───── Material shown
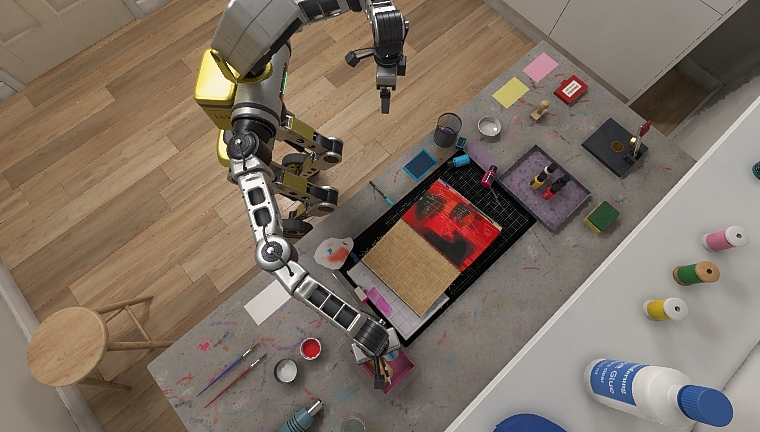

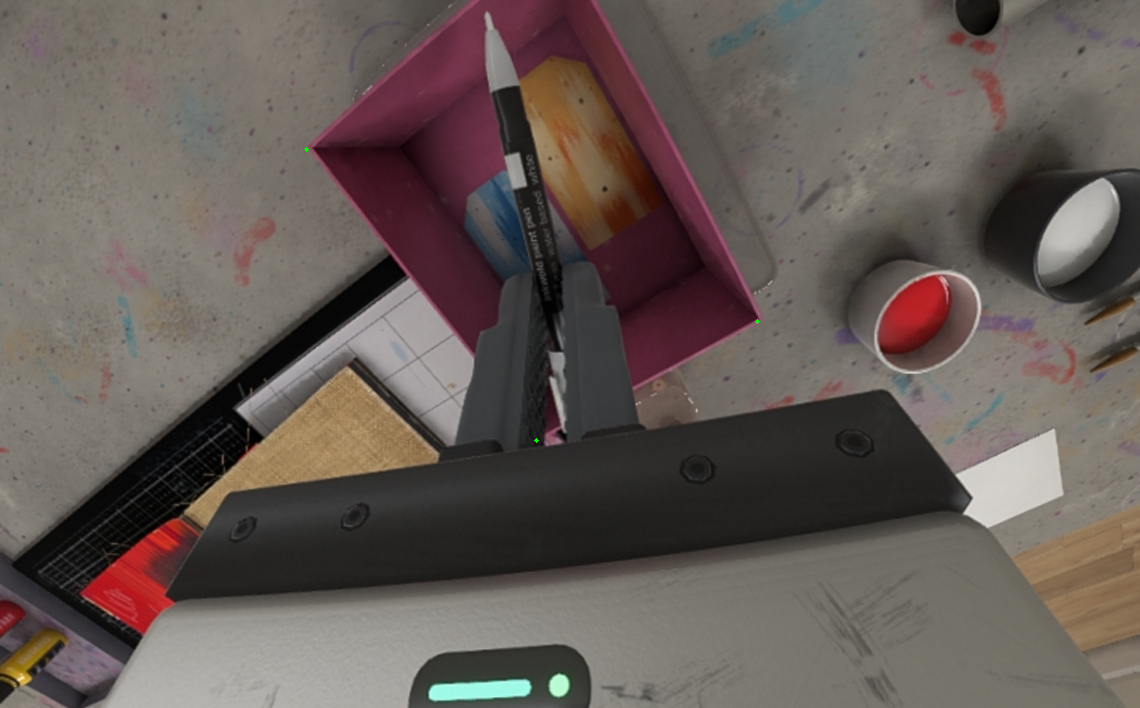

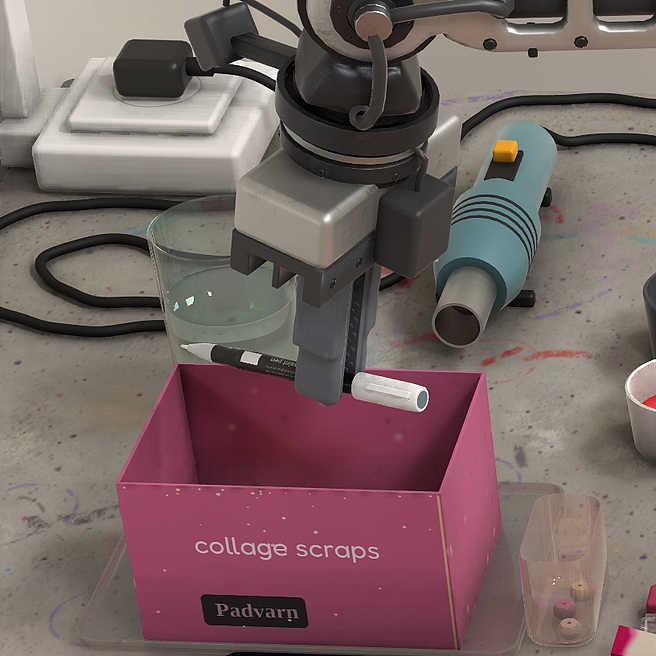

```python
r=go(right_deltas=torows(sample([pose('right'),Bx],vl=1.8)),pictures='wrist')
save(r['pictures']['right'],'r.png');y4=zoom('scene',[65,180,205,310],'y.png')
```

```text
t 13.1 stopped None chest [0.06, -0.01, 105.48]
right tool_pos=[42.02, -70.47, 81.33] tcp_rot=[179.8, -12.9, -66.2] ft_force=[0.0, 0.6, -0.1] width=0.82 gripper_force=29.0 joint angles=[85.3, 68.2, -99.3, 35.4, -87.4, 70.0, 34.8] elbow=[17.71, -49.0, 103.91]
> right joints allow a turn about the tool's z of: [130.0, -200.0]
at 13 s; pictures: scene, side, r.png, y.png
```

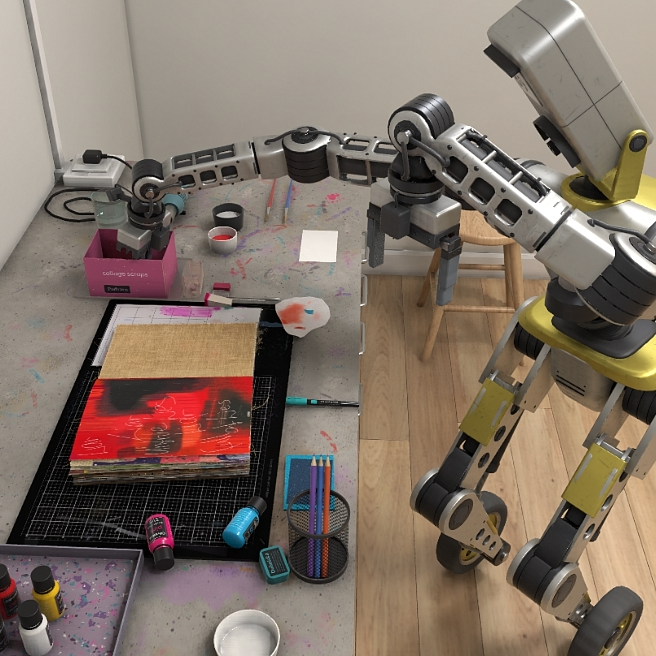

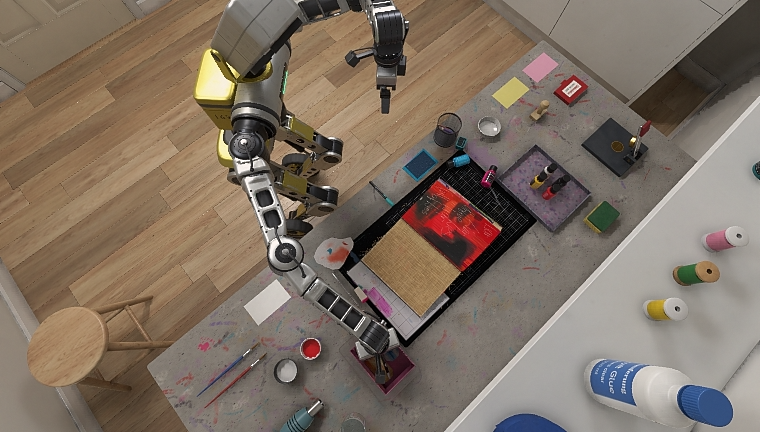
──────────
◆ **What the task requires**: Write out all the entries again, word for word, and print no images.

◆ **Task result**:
```python
r=go(right_deltas=torows(sample([pose('right'),Bx],vl=1.8)),pictures='wrist')
save(r['pictures']['right'],'r.png');y4=zoom('scene',[65,180,205,310],'y.png')
```

```text
t 13.1 stopped None chest [0.06, -0.01, 105.48]
right tool_pos=[42.02, -70.47, 81.33] tcp_rot=[179.8, -12.9, -66.2] ft_force=[0.0, 0.6, -0.1] width=0.82 gripper_force=29.0 joint angles=[85.3, 68.2, -99.3, 35.4, -87.4, 70.0, 34.8] elbow=[17.71, -49.0, 103.91]
> right joints allow a turn about the tool's z of: [130.0, -200.0]
at 13 s; pictures: scene, side, r.png, y.png
```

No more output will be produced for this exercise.